An example of poorly defined behavior is “acting up,” or “being good.” A well-defined behavior would be running around the room (bad) or starting homework on time (good).

Types Of Behavior

·      Skill behavior :- Means which is socially accepted and it is an age appropriate.

·      Problem behavior :- Means which is not socially accepted and it is not age appropriate.

Adaptive Behavior (Skill Behavior)

·      The adaptive behavior in general refers to the way in which an individual function in his/her social environment.

·      The AAMR (1977) defines adaptive behavior as the effectiveness or degree with which an individual meets the standard of personal independence and social responsibilities expected of his/her environment.

Types Of Skill Behavior

·      Motor

·      Activities of daily living

·      Language

·      Reading and writing

·      Number and time

·      Domestic and social

·      Pre- vocational and money

Problem  Behavior

·      Problem behavior is defined as those behaviors are not age inappropriate, socially not accepted, injurious to self and others and which is interfering teaching learning process.

Types Of Problem Behavior/Mal-Adaptive Behavior

·      Violent And Distructive Behavior Example : tear books

·      Temper Tantrums. Example : screams rolls on the floor .

·      Misbehavior With Others .Example: Pulls object from others

·      Self Injurious Behavior.
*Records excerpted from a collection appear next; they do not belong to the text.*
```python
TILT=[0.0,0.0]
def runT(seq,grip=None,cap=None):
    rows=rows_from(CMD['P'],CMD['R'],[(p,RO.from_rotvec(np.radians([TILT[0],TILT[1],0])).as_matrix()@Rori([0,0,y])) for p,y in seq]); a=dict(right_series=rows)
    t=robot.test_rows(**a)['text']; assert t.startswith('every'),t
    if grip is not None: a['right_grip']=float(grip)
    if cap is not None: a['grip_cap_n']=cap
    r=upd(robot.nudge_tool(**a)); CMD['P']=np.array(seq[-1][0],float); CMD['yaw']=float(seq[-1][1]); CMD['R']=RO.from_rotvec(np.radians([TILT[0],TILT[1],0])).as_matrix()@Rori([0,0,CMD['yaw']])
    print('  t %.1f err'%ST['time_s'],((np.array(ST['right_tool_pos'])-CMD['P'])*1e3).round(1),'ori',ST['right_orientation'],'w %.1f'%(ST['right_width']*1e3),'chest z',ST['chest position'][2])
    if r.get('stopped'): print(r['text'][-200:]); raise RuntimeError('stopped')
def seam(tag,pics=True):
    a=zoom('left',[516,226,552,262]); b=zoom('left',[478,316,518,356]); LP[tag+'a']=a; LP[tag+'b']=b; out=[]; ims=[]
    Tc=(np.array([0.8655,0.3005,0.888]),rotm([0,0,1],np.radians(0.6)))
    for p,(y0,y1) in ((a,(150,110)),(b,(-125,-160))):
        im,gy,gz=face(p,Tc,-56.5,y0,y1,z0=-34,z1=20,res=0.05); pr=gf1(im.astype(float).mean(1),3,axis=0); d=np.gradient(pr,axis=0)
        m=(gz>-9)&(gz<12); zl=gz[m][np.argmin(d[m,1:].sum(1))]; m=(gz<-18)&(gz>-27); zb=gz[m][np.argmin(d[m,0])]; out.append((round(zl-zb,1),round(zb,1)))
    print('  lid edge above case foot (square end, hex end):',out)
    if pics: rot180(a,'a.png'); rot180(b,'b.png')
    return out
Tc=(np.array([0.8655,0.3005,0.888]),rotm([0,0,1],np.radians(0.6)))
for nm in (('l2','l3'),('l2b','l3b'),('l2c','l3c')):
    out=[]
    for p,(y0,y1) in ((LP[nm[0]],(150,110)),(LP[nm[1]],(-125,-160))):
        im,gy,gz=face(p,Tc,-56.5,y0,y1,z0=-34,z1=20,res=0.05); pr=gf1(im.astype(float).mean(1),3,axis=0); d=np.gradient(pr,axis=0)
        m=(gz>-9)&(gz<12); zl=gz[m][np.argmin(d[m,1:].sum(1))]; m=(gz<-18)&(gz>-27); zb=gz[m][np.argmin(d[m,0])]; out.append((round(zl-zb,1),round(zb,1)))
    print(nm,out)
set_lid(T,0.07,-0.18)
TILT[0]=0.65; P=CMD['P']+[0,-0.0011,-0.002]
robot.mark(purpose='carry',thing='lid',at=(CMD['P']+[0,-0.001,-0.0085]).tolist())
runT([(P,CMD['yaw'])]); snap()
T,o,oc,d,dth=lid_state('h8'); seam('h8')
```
Example : Head banging

·      Repetitive Behaviors: Example: Rocks body, flapping hands.

·      Odd Behavior. Example: Laughs  or talk to self without reasons.

·      Hyperactive Behaviors  Example: Does not sit at one place for required time .

·      Rebellious Behavior . Example: Refuses to obey command .

·      Anti-Social Behaviors. Example: Steals ,cheats in games .

·      Fears. Example: Fears of place ,person ,animals and object.

 

2. Functional Analysis of Behaviours

Functional Analysis of Behavior

Purpose:

·      To identify the variables of which behavior is a function; to discover "cause-effect ”

relations (Skinner, 1953)

 Goals:

·      Understanding

·      Treatment

·      Prevention

Functional behavioural assessment (FBA) is a precise description of a behaviour, its context, and its consequences, with the intent of better understanding the behaviour and those factors influencing it.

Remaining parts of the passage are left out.